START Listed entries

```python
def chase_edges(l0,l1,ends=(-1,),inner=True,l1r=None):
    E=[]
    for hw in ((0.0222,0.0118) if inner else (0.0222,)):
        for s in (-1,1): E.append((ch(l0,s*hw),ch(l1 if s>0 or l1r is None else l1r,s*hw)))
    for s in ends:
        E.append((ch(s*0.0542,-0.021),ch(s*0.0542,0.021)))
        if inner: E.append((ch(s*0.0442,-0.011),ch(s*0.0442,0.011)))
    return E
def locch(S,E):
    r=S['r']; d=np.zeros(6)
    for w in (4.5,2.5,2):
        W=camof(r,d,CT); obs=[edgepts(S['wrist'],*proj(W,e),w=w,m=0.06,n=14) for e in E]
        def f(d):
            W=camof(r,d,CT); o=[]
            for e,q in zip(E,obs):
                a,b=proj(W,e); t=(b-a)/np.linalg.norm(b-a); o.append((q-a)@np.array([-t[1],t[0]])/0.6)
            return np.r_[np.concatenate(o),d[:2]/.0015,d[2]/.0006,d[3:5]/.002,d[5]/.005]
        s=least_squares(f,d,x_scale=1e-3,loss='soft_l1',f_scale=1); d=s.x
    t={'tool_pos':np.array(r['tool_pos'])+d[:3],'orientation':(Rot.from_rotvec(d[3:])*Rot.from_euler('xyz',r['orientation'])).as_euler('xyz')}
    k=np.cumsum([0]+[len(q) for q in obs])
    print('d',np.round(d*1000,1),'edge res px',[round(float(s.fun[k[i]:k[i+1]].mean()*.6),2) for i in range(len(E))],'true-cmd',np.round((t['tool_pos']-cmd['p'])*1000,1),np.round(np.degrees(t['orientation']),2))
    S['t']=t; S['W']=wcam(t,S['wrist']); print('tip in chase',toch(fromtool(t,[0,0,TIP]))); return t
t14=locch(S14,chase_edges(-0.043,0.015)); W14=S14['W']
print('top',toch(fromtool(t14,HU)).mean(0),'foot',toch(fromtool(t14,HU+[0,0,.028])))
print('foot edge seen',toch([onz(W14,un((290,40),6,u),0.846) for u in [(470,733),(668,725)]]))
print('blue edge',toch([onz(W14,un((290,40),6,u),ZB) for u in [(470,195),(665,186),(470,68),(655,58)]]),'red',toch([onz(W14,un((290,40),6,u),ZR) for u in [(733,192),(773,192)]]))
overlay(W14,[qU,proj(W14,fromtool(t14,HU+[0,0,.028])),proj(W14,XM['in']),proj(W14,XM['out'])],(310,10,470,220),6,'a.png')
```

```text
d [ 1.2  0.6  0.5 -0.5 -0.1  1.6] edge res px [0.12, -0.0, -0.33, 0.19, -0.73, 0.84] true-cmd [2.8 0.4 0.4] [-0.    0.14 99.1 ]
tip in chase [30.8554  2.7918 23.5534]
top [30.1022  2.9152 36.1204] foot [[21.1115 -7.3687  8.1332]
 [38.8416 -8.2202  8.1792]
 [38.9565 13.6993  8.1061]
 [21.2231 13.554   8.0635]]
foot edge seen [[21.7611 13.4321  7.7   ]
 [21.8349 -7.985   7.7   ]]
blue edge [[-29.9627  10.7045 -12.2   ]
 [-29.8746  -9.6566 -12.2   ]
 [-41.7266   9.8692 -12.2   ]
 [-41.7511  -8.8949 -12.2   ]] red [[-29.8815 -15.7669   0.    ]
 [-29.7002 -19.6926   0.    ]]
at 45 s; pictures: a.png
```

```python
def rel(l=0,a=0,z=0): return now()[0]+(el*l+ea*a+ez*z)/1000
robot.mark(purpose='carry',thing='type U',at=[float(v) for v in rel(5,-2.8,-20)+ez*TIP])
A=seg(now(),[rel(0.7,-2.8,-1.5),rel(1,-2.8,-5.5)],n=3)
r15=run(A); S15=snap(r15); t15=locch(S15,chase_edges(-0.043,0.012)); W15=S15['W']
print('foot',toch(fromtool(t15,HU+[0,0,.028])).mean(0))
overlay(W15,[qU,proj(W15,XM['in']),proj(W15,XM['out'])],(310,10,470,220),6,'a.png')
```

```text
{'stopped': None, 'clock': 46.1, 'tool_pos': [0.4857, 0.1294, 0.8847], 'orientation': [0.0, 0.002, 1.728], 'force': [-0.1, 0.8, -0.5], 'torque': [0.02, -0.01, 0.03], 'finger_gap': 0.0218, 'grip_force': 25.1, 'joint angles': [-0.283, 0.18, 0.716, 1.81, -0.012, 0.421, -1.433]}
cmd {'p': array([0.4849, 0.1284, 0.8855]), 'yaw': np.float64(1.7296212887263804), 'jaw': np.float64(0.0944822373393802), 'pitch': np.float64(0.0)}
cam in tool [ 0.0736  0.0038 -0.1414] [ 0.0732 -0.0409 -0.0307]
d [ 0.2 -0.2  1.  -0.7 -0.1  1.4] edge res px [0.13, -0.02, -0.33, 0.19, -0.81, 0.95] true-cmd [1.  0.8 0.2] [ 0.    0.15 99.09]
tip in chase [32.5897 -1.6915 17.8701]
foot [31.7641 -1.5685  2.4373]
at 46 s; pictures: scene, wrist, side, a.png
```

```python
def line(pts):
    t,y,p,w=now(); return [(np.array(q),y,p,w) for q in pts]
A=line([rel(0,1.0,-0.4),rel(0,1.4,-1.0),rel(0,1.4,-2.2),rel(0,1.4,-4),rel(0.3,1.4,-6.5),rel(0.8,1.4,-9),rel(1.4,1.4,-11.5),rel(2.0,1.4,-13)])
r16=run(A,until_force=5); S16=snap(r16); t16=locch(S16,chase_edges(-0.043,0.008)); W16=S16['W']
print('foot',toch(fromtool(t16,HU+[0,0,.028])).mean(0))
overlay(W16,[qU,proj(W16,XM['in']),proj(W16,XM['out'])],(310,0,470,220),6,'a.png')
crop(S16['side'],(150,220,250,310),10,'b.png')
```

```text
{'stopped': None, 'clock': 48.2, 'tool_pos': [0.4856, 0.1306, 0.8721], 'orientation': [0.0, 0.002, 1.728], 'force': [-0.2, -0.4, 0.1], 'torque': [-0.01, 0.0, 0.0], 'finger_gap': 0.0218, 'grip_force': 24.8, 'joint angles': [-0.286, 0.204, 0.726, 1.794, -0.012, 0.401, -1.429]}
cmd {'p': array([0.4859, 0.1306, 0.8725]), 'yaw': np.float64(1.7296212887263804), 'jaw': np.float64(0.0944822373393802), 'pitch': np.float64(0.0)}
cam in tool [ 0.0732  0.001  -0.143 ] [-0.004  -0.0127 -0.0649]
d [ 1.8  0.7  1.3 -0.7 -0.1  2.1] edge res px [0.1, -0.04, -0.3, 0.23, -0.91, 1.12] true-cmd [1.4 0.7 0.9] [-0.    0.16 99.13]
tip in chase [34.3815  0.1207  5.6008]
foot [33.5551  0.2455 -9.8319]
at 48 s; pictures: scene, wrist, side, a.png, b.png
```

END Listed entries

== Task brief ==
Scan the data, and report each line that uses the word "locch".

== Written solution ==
def locch(S,E):
t14=locch(S14,chase_edges(-0.043,0.015)); W14=S14['W']
r15=run(A); S15=snap(r15); t15=locch(S15,chase_edges(-0.043,0.012)); W15=S15['W']
r16=run(A,until_force=5); S16=snap(r16); t16=locch(S16,chase_edges(-0.043,0.008)); W16=S16['W']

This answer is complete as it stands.